There’s an interesting movie in here too about the best laid plans, too. Amy sets herself up at a rural campground with dyed hair and big sunglasses, where she runs into a woman named Greta (Lola Kirke), who is the picture of trailer trash and who Amy, the Manhattanite Harvard alum, underestimates. (It’s an interesting choice for the picture, one which somehow manages to slouch into the worst stereotypes of this particular subgroup no matter how you look at it, and yet Amy acts like most people with trust funds would act in this company.) It’s not long until Greta sees that Amy is packing cash, and with the help of an equally scuzzy boyfriend (Boyd Holbrook) she parts a ghoul from her money. Greta, consumed with the thought of the cash Amy is carrying, ignores the telling calendar that has post-its like “Kill self?” on it, a clue that would blow open the mystery of “Nancy from N’Awlins.” One almost wishes she had, given how uninteresting the rest of the movie is. The further away Amy gets from home, the less engrossing the movie becomes until it becomes the same kind of caricature of a crazy woman that we’ve seen before, the reason “hysterical” is in the language, and we’re left sitting there as other Victorians engaging in the same sleepy trope.
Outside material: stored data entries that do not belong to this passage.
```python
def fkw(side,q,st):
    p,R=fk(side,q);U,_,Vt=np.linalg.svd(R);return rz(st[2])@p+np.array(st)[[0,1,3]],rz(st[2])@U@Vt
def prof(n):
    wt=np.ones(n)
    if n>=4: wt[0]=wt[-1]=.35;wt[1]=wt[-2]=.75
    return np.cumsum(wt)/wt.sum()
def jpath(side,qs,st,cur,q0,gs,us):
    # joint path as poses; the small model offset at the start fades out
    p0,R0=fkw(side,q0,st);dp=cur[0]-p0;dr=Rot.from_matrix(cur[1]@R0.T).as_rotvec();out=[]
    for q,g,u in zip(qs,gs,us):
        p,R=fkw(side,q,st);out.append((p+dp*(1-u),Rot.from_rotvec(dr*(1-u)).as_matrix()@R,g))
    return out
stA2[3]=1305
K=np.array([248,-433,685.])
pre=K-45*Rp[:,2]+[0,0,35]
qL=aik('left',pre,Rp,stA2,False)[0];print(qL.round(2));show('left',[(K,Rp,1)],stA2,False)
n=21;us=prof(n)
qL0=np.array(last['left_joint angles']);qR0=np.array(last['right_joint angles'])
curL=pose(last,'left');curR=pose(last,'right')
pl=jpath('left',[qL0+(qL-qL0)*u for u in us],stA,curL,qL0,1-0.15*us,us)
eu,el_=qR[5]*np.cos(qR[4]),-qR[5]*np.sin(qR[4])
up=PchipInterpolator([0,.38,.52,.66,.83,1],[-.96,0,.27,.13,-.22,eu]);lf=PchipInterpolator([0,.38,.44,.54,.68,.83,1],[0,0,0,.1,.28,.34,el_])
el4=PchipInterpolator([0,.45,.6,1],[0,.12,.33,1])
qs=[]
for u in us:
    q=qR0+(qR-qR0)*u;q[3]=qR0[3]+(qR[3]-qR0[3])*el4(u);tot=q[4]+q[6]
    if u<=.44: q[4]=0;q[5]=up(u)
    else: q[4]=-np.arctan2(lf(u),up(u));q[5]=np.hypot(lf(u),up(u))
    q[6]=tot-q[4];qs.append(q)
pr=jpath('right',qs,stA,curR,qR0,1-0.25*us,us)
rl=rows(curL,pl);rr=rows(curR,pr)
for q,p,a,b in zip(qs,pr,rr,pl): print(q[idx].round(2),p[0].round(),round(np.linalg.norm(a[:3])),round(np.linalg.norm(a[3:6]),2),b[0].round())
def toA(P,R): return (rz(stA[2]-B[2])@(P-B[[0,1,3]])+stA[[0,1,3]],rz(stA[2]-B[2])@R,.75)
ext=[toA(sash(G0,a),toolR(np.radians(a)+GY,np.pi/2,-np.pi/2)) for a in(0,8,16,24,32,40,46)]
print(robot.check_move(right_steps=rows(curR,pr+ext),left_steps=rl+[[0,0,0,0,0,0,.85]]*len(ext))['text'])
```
What’s too bad about the movie is that it cannot imagine a version of Amy who does what she does without making her malfunction. For the movie, she has to be a sociopath, someone who has no real personality of her own, someone who is not entirely sure that anyone besides herself is real. Gone Girl commits a calamitous unforced error, double faulting on what motivates Amy. Perhaps watching her ex-boyfriend and post-Greta savior Desi Collings (Neil Patrick Harris) prove himself to be a sexual predator in his own right sounds interesting to the set of people trading serial killer cards, but compared to how sinuously this movie reaches its high points—this is two and a half hours, but without the outstandingly ponderous pacing of a Zodiac—that feels like a rapid, forced chapter indeed. Amy is no longer the plotter; she must plot, of course, but it is more important for her to slash, and what a waste of this character that is. Gone Girl has an opportunity to go the route of something like Revolutionary Road, to point the finger at the society, or the suburb, or the toxic man at the center of the story pushing his wife onto its outskirts. The material is certainly there, peaking with that monologue about the “cool girl.” It is basically a Twitter thread set to rapid editing, and it changes its face in a disappointing way thanks to the reveal of Amy’s total disregard for other people. In the hands of someone resembling a real woman, the “cool girl” monologue is a rejection of the way that women twist themselves into knots for the pleasure of men in the hope of winning their attention. It mentions chili dogs once too often for me, but on the whole this is a fairly thoughtful piece of work about what’s replaced corsets. In the hands of a sociopath, the “cool girl” monologue is toothless, just another box of cheap hair dye that’s only interested in changing Amy’s appearance without regard for what’s actually going on inside.